What Is An Estate Plan?

Many people are confused when they mention a need for a will or trust and are referred to an estate planning attorney. What’s the connection? What does “estate planning” mean anyway?

Let’s start with the fundamentals. Your “estate” is everything you own – your money, bank accounts, investments, house, furniture, knickknacks, copyrights…if it’s in your name, then it’s a part of your estate. An “estate plan” is a plan for what happens to your estate when you are no longer in a position to manage it anymore. While a will and trust are part of an estate plan, the term is broader than that, and covers other documents that will also be useful in various circumstances. Here are the most common documents found in a typical estate plan:

  1. The Will. This is the most basic part of the estate plan. If you have anything, it is probably this. The will dictates what happens to your estate after you die. It is also the document where you name the person in charge of making sure your wishes are carried out (the “executor”), and the person who will take care of your children if you are unable to do so yourself.

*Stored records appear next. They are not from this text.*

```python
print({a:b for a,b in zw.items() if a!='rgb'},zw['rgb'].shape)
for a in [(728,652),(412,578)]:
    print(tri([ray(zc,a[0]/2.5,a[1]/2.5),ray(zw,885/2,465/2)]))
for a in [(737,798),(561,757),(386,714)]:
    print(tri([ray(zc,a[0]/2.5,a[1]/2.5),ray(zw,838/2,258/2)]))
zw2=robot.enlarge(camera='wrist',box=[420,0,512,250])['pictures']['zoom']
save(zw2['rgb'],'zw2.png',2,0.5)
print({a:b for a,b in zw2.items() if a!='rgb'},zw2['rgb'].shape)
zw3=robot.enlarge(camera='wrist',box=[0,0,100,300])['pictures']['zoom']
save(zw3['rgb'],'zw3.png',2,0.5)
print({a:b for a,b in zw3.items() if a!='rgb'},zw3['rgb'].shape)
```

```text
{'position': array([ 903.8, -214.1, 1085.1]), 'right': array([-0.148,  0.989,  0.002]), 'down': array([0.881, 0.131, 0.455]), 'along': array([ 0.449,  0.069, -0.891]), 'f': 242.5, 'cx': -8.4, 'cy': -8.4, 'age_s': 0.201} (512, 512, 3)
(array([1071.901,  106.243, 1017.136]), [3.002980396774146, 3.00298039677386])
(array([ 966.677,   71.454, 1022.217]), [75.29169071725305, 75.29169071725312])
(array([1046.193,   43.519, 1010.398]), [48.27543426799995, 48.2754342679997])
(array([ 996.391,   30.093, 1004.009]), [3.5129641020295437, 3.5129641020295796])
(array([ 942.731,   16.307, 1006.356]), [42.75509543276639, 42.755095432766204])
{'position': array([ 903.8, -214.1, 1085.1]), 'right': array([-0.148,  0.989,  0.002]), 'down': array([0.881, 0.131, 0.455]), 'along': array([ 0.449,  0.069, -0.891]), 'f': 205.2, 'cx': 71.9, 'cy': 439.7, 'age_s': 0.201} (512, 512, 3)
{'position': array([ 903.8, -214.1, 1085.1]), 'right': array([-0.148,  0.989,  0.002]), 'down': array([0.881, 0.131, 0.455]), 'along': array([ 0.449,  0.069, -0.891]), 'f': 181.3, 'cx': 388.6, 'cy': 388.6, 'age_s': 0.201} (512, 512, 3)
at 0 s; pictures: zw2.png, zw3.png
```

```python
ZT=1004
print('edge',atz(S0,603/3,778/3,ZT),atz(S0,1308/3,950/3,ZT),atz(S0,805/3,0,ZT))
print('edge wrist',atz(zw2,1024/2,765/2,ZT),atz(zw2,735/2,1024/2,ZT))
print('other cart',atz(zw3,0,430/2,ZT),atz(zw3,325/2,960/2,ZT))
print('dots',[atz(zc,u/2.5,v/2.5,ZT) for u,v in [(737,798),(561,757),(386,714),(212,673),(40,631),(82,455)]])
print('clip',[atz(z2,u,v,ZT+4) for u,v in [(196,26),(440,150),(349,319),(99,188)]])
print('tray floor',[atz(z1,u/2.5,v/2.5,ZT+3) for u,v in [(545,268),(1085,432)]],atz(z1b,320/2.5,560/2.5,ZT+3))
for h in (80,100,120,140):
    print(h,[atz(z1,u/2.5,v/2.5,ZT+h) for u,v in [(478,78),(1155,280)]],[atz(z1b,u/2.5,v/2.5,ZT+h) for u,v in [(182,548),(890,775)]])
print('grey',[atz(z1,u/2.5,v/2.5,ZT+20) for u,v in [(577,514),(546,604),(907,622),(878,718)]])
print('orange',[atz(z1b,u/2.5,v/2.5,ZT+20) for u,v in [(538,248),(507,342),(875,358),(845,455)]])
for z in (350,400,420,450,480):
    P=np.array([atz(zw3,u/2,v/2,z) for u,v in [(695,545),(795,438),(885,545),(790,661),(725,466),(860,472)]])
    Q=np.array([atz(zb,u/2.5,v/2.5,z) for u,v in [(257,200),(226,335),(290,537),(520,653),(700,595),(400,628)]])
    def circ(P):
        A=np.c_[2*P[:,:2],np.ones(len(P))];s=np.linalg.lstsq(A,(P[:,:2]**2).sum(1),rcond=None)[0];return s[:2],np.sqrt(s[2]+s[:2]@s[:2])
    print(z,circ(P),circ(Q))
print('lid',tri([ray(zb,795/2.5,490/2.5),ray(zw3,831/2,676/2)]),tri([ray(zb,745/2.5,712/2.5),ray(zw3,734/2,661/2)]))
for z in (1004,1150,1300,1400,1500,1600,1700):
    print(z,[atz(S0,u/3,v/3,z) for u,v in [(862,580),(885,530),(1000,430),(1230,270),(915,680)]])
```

It is not the ideal document for avoiding probate or holding assets over a long period of time. For that, you want a trust.
  2. The Trust. There are many kinds of trusts, which serve many purposes. Most people just need a living or revocable trust, which solves the problems named above. First, it avoids probate, the process of distributing your estate under the supervision of the Probate Court. Probate is required in California if your estate is larger than $150,000. Assets in a trust are not counted as part of your estate, so putting your assets into a trust keeps your estate below that minimum threshold. Second, a trust is an excellent vehicle for holding assets over a period of time. This may be necessary if your children are too young to inherit when you die, or if you have an income-producing asset that you want to be managed by a trustee, with the profits going to your chosen beneficiaries.
  3. The Financial Power of Attorney. This document gives your designated agent the power to pay your bills if you can’t do so yourself (for example, if you’re in a coma or have dementia). You can make the power of attorney effective immediately, or you can have it only take effect only upon your incapacity. Once the power is granted, your agent can do anything with your money that you can, so make sure your agent is someone you can trust.
  4. The Advance Heath Care Directive. This document gives your agent the authority to speak to doctors on your behalf if you can’t do so yourself. Most health care directives also tell your agent what your wishes are in regard to your care and end-of-life decisions. Studies have shown that agents who do not have clear directions usually make decisions based on what they would want, rather than on what the patient would want, so it’s important that you make your wishes known to your agent. It will also help avoid situations like the Terri Schiavo case, where Terri’s husband and family battled in court for 10 years over whether Terri’s feeding tube should be removed after she was declared to be in a permanent coma. Both sides insisted they were trying to do what Terri would have wanted, but there was no evidence that Terri herself had ever made her wishes known.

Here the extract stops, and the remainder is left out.